Health and diet in Elizabethan England

The diet in England during the Elizabethan era (1558–1603), depended largely on social class. The rich ate meat and white bread, the poor ate dark bread. Everyone drank ale--water was often too impure to drink. Fruits and vegetables were seldom eaten. Rich spices were used by the wealthy to offset the smells of old salted meat.

Diet

Vegetables were food for the poor, as the rich considered food from the ground to be lowly. Meat and fish, meanwhile, were luxuries reserved for the rich, who could choose among venison, beef, pork, lamb, fowl, salmon, eel, and shellfish. While meat was the main component of the upper-class diet, they occasionally took vegetables such as turnips, carrots, and radishes and fruits such as apples, plums, and woodland strawberries. They also ate desserts such as pastries, tarts, cakes, and crystallized fruit, and syrup.[1]

Among the rich private hospitality was an important item in the budget. Entertaining a royal party for a few weeks could be ruinous to a nobleman. Inns existed for travellers but restaurants were not known.

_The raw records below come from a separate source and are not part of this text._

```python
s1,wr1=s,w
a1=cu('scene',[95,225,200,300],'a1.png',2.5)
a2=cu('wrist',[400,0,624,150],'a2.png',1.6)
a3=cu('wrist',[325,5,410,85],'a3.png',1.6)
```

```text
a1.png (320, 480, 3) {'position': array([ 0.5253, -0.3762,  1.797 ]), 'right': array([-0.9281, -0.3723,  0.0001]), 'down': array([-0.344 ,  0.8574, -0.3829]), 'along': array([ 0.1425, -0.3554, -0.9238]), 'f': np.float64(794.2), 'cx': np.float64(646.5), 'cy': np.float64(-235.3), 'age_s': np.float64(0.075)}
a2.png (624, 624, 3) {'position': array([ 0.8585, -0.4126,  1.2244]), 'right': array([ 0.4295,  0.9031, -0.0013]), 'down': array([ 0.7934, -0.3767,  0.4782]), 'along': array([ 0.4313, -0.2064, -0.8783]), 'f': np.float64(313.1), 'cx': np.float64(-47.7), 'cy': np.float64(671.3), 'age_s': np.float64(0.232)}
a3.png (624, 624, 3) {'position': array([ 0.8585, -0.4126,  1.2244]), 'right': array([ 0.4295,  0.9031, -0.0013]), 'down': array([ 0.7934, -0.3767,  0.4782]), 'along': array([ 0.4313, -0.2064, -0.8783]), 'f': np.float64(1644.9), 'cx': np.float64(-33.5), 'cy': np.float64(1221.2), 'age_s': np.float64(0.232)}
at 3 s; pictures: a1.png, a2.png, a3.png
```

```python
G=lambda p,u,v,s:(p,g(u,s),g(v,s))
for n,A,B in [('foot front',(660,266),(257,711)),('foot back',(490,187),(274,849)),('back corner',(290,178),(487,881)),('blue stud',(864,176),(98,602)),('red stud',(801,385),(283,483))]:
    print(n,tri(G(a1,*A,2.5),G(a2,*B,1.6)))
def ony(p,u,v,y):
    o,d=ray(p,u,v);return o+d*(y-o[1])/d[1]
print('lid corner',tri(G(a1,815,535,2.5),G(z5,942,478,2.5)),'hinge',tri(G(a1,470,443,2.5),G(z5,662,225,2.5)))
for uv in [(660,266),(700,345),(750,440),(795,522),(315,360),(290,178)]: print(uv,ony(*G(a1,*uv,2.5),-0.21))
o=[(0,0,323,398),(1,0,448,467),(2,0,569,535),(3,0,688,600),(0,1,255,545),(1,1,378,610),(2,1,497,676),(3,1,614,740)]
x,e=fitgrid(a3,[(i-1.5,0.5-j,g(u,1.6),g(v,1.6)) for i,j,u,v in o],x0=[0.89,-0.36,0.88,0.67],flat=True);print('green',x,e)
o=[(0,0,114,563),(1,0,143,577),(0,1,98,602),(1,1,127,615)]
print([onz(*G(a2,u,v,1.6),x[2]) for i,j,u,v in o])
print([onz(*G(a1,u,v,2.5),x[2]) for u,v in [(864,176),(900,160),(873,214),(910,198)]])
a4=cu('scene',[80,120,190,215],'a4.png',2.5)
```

Bread was a staple of the Elizabethan diet, and people of different statuses ate bread of different qualities. The upper classes ate fine white bread called manchet while the poor ate coarse bread of barley or rye.

Both the rich and the poor had imbalanced diets. The lack of vegetables and fruits in their diets caused a deficiency in vitamin C, sometimes resulting in scurvy.

Availability of food

Trade and industry flourished in the 16th century, making England more prosperous and improving the standard of living of the upper and middle classes. However, the lower classes did not benefit much and did not always have enough food. As the English population was fed by its own agricultural produce, a series of bad harvests in the 1590s caused widespread starvation and poverty. The success of the wool trading industry decreased attention on agriculture, resulting in further starvation of the lower classes. Cumbria, the poorest and most isolated part of England, suffered a six-year famine beginning in 1594. Diseases and natural disasters also contributed to the scarce food supply.[2]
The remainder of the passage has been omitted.